I squinted. Hard. Were those subtle shoulder striations the difference between “lean” and “bulky”? Was it that extra inch or two in the bicep? Those veins in the forearm? Reflexively I looked down at my own body. Did I look more like specimen A, or specimen D?

I closed the links, feeling sick.

The email continued with some practical advice:

3. “Fortunately, I think there is a middle ground, and giving up Crossfit altogether might not be necessary. … From my experience … lowering the intensity or regularity of exercise or both has a significant impact on body mass.”

Not much to say about that; it’s technically the truth, after all.

As you might imagine, the whole incident evoked a rather hellish cocktail of emotions: shock, rage, hurt, and yes—even if short-lived and unfounded—self-doubt. But mostly I felt a deep sadness. Sadness upon realizing that countless other women must have similar stories of being told that they are “too” something: too fat, too skinny, too muscular, too scrawny, too curvy, too bulky. Sadness that society had not presented this man with more images of strong, athletic women over the course of his life, such that he might have grown up to find them beautiful and inspiring rather than manly and undesirable. Sadness that our culture has such a narrow band of female body types that are considered attractive that, after a year and a half of prioritizing fitness (and, incidentally, losing, not gaining, weight), I had somehow managed to knock myself out of that band, at least in the eyes of one man, who felt entitled to tell me so.

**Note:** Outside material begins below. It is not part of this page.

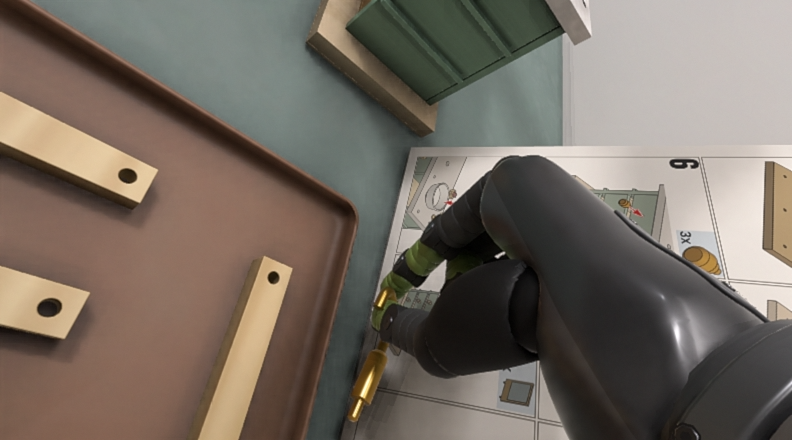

Don’t get me wrong: we all have our aesthetic preferences, both for ourselves and for our partners. That’s okay. What is NOT okay is to assume a one-size-fits-all model of attractiveness, and to communicate that to anyone who does not fit it.  What is NOT okay is to forget that while physiques can change with exercise and nutrition, ultimately, underlying genetics set a certain range for our body size and composition, and suggesting that someone chase measurements outside that range in hopes of appealing to a wider segment of the population is no less absurd than suggesting they change their eye color or their height. What is NOT okay is to make anyone—but especially a woman—who has chosen to pursue health and fitness second-guess those choices, even for an instant, by telling her that the result of her hard work has somehow made her less appealing to a potential partner.

Anyway, the story ends like this: later that day I hit the gym extra hard, and I’m considering buying this guy a CFNH on-ramp gift certificate as a wedding present.

To everyone whom I’ve already told this to, thank you for your outpouring of love and support. My intent in sharing something so personal on this forum is not to seek sympathy, but rather to make others aware that these things DO happen. They happen to people of all body types, at all points in their fitness journey. Don’t perpetrate them, and don’t fall victim to them. Be proud of your body for what it can do, not just how it looks. Build each other up, don’t tear each other down. Maybe I'm preaching to the choir here, but I believe we as a fitness community have a responsibility to fight body-shaming not just inside the gym, but in society at large. So let’s all be ambassadors for the cause.